Comparing Nutrients in 300 calories Soy sauce, reduced sodium, made from hydrolyzed vegetable proteinVS Baked Potato Skin
Weight per 300 calories
Soy sauce, reduced sodium, made from hydrolyzed vegetable protein
333g
Baked Potato Skin
152g
Baked Potato Skin has 2.2 times more energy per unit of mass than Soy sauce, reduced sodium, made from hydrolyzed vegetable protein, which is above average in comparison to other foods. Soy sauce, reduced sodium, made from hydrolyzed vegetable protein having average energy density.
Discover which food has more nutrients per 300 calories - Soy sauce, reduced sodium, made from hydrolyzed vegetable protein or Baked Potato Skin?
Macros Ratio
ProteinFatCarbs
Soy sauce, reduced sodium, made from hydrolyzed vegetable protein
Soy Sauce, Reduced Sodium, Made From Hydrolyzed Vegetable Protein VS Baked Potato Skin Nutrients Per 300 Kcal
Discover which food has more nutrients per 300 calories - Soy sauce, reduced sodium, made from hydrolyzed vegetable protein or Baked Potato Skin?
Lets compare vitamin content per 300 calories of Soy sauce, reduced sodium, made from hydrolyzed vegetable protein vs Baked Potato Skin:
300 kcal of Baked Potato Skin contain 1.8 times more Vitamin B1, 3.1 times more Vitamin B3, 2.6 times more Vitamin B5, 7.5 times more Vitamin B6, 2.5 times more Vitamin B9 and more Vitamin C than Soy sauce, reduced sodium, made from hydrolyzed vegetable protein.
Both Soy sauce, reduced sodium, made from hydrolyzed vegetable protein and Baked Potato Skin provide similar amounts of Vitamin B2 per 300 calories.
300 calories of Soy sauce, reduced sodium, made from hydrolyzed vegetable protein have insufficient amounts of Vitamin B9 and Vitamin C
Both Soy sauce, reduced sodium, made from hydrolyzed vegetable protein as well as Baked Potato Skin have insufficient amounts of Vitamin A, Vitamin B12, Vitamin D, Vitamin E and Vitamin K in 300 calories.
Comparing minerals per 300 calories for Soy sauce, reduced sodium, made from hydrolyzed vegetable protein vs Baked Potato Skin:
300 calories of Soy sauce, reduced sodium, made from hydrolyzed vegetable protein have 1.7 times more Magnesium, 1.9 times more Phosphorus, 11.9 times more Potassium and 302.8 times more Sodium than Baked Potato Skin.
While 300 kcal of Baked Potato Skin contain 7.6 times more Copper, 7.4 times more Iron and 1.9 times more Manganese than Soy sauce, reduced sodium, made from hydrolyzed vegetable protein.
Both Soy sauce, reduced sodium, made from hydrolyzed vegetable protein and Baked Potato Skin contain similar levels of Zinc per 300 calories.

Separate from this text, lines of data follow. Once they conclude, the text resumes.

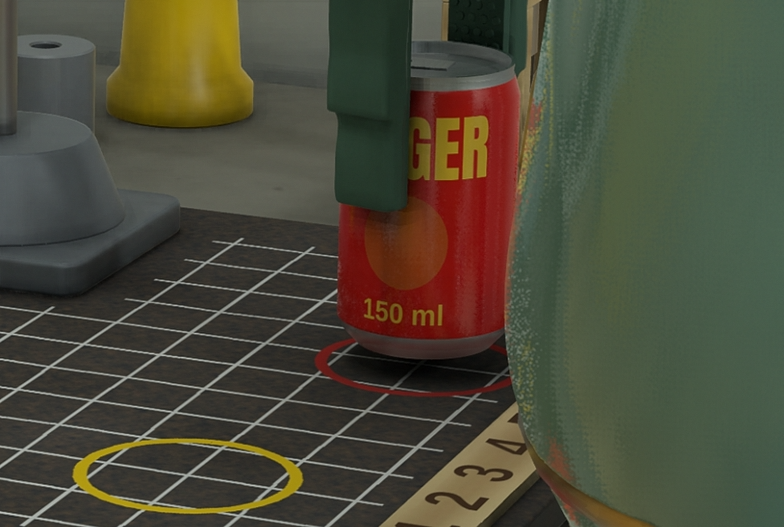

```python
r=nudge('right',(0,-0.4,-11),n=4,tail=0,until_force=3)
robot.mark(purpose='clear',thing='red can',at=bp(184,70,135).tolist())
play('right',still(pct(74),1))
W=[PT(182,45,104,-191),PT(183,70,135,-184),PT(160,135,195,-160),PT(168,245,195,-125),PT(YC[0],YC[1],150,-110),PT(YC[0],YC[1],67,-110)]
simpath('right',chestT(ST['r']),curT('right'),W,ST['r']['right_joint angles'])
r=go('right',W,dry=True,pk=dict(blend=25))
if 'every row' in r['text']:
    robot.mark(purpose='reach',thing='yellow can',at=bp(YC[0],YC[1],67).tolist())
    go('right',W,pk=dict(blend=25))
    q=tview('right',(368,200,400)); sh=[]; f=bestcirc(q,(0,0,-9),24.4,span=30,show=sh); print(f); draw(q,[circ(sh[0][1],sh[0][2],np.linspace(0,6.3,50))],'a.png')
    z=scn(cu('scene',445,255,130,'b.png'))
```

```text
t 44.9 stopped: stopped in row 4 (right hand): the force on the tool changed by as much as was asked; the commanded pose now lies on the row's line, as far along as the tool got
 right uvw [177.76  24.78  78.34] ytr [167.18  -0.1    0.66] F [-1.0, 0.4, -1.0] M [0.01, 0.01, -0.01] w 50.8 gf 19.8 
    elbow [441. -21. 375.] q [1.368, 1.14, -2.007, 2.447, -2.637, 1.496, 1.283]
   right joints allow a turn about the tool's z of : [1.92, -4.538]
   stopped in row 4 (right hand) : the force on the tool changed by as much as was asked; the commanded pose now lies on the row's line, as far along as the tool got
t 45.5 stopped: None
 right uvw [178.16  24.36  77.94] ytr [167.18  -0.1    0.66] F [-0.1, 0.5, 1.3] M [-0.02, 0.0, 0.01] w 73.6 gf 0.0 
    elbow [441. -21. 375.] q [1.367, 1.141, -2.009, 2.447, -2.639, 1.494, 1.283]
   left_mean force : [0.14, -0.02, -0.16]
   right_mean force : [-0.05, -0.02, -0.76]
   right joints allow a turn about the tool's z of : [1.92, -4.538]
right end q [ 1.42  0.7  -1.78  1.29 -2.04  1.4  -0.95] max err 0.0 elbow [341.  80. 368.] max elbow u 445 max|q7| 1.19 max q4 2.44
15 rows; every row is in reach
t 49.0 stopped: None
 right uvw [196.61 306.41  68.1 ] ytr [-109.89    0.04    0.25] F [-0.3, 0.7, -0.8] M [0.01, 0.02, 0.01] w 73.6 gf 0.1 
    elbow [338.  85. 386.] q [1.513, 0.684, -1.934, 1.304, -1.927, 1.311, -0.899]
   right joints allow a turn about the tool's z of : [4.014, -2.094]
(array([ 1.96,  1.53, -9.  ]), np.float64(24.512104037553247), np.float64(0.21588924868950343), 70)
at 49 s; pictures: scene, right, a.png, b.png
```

Both Soy sauce, reduced sodium, made from hydrolyzed vegetable protein as well as Baked Potato Skin lack sufficient amounts of Calcium and Selenium in 300 calories.
Comparison of macro-nutrients per 300 calories:
300 calories of Soy sauce, reduced sodium, made from hydrolyzed vegetable protein have 8.8 times more Sugars and 4.2 times more Protein than Baked Potato Skin.

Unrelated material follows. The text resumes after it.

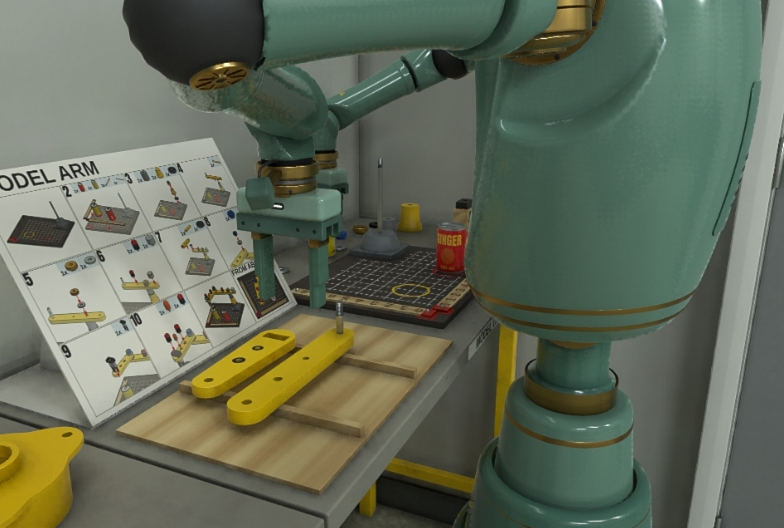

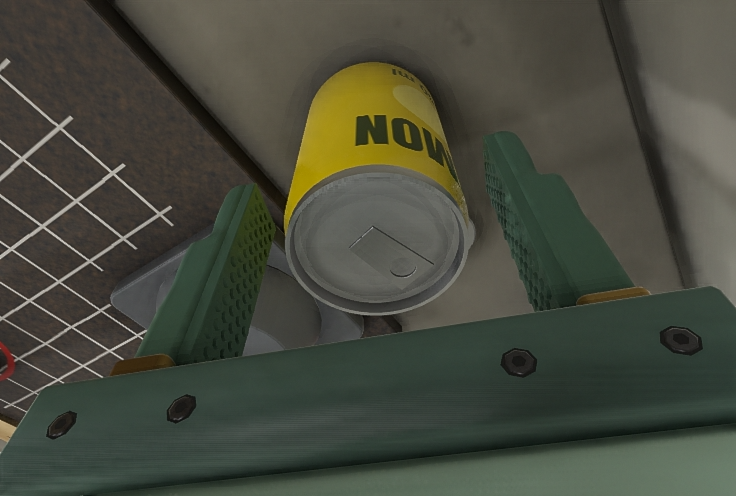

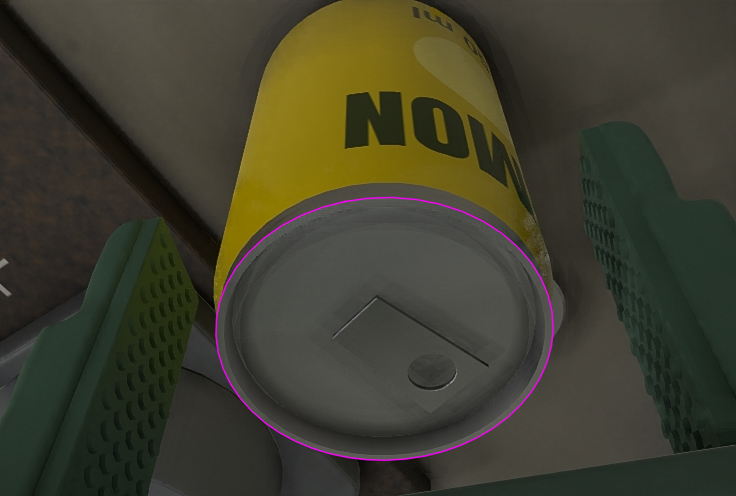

While 300 kcal of Baked Potato Skin contain 1.4 times more Carbohydrate and 12 times more Fiber than Soy sauce, reduced sodium, made from hydrolyzed vegetable protein.
Both Soy sauce, reduced sodium, made from hydrolyzed vegetable protein and Baked Potato Skin offer comparable quantities of Energy per 300 calories.
300 calories of Soy sauce, reduced sodium, made from hydrolyzed vegetable protein provide inadequate amounts of Fiber
Both Soy sauce, reduced sodium, made from hydrolyzed vegetable protein as well as Baked Potato Skin provide inadequate amounts of Omega 3 and Omega 6 in 300 calories.